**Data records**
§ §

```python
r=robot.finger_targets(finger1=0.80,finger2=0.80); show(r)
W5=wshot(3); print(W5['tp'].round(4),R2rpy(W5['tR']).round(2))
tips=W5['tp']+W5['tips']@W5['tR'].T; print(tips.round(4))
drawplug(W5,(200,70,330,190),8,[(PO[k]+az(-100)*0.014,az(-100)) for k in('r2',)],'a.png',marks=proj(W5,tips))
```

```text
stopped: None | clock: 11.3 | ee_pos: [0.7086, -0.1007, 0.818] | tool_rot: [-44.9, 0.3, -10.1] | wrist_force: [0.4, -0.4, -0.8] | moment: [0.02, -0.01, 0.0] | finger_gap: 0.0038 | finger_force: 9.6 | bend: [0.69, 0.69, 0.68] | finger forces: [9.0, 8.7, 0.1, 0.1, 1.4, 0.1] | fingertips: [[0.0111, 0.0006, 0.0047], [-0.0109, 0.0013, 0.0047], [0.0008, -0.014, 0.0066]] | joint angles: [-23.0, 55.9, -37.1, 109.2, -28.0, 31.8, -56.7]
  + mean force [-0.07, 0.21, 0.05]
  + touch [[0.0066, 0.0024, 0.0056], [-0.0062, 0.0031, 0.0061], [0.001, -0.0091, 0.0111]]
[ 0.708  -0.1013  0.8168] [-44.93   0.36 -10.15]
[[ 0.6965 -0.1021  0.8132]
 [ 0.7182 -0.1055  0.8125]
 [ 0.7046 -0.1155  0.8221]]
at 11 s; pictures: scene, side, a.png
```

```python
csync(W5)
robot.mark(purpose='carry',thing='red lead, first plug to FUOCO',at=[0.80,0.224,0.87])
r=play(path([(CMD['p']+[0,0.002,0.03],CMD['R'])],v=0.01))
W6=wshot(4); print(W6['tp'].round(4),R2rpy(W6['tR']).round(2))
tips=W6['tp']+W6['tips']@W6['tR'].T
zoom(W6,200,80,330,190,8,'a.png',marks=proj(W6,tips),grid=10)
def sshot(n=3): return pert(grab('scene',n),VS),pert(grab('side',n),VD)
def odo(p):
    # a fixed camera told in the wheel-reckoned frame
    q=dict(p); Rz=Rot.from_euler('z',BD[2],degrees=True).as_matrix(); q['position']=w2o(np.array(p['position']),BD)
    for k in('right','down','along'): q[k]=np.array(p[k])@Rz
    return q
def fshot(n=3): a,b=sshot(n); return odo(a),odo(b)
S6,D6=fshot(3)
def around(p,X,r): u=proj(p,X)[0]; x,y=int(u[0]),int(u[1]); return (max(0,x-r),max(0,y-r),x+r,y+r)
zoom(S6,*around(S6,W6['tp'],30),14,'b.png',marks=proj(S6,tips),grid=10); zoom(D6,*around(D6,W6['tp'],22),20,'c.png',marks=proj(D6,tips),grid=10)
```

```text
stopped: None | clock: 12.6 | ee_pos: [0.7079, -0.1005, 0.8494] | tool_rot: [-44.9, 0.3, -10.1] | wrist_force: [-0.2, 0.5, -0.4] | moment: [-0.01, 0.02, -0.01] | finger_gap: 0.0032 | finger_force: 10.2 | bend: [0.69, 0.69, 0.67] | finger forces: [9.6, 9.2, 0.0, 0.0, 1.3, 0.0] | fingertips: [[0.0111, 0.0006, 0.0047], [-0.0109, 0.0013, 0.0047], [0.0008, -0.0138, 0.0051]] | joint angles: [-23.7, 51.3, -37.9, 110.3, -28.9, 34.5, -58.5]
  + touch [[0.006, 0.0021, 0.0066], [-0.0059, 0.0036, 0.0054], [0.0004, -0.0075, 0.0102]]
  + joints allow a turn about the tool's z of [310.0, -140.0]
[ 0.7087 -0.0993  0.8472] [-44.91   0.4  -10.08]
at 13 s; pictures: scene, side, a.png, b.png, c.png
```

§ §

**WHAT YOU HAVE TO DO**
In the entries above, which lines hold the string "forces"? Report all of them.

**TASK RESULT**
stopped: None | clock: 11.3 | ee_pos: [0.7086, -0.1007, 0.818] | tool_rot: [-44.9, 0.3, -10.1] | wrist_force: [0.4, -0.4, -0.8] | moment: [0.02, -0.01, 0.0] | finger_gap: 0.0038 | finger_force: 9.6 | bend: [0.69, 0.69, 0.68] | finger forces: [9.0, 8.7, 0.1, 0.1, 1.4, 0.1] | fingertips: [[0.0111, 0.0006, 0.0047], [-0.0109, 0.0013, 0.0047], [0.0008, -0.014, 0.0066]] | joint angles: [-23.0, 55.9, -37.1, 109.2, -28.0, 31.8, -56.7]
stopped: None | clock: 12.6 | ee_pos: [0.7079, -0.1005, 0.8494] | tool_rot: [-44.9, 0.3, -10.1] | wrist_force: [-0.2, 0.5, -0.4] | moment: [-0.01, 0.02, -0.01] | finger_gap: 0.0032 | finger_force: 10.2 | bend: [0.69, 0.69, 0.67] | finger forces: [9.6, 9.2, 0.0, 0.0, 1.3, 0.0] | fingertips: [[0.0111, 0.0006, 0.0047], [-0.0109, 0.0013, 0.0047], [0.0008, -0.0138, 0.0051]] | joint angles: [-23.7, 51.3, -37.9, 110.3, -28.9, 34.5, -58.5]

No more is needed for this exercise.